Following the disastrous G-7 Summit, German Chancellor Angela Merkel explained that she found the meeting “sobering” and “depressing.” This disorientation is what happens when a country’s leader encounters another’s who seeks to overthrow the current order. Henry Kissinger explained:
A status quo power always has difficulty in coming to grips with a revolutionary period. Since everything it considers “normal” is tied up with the existing order, it usually recognizes too late that another state means to overthrow the international system.
That the leader a country that contributed so greatly to building the current world order is now seeking to tear it down, makes that development even more incomprehensible. That the current world order was responsible for enormous economic and human progress makes the current situation extraordinary. That a leader who has shown little interest for the achievements of his predecessors and no willingness to honor international commitments made in the name of the United States is seeking to topple that world order is probably not all that surprising. Thus, the German Chancellor has good cause to find the outcome depressing.
What lies ahead remains uncertain. It very likely would be worse than the status quo.
If the combination of his impulsive governance style, exaggerated confidence in his “deal-making” prowess, famous disregard for policy detail, and nihilistic zero-sum view of international relations are representative, a Trumpian world order would be characterized by instability, impaired economic and social progress, lack of awareness of nations’ critical interests, and rigid positions that invite clashes, both diplomatically and on the battlefield. The vacuum created from the United States’ abdicating from a meaningful world role would likely be filled by ambitious illiberal powers.

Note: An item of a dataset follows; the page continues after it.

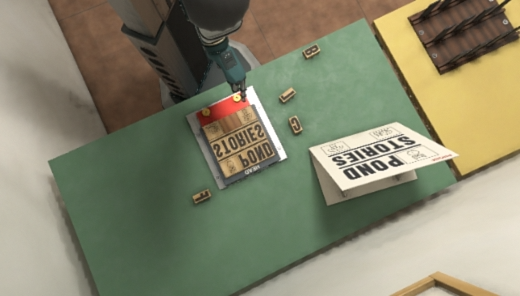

The result could be a world order that would resemble that which immediately preceded World War I. Another result could be an order that evolves in similar fashion as occurred during the interval between World Wars I and II, though the precise details would differ. Yet another outcome could be a new order under which illiberalism gradually erases the Enlightenment values at the basis of the current world order. None of those scenarios would be an improvement over the current arrangement.
Perhaps President Trump might eventually discover that unlike with his failed businesses, there is no Chapter 11 protection from failed foreign policy. By then, lasting and significant damage may have been inflicted on the U.S. national interest and globally.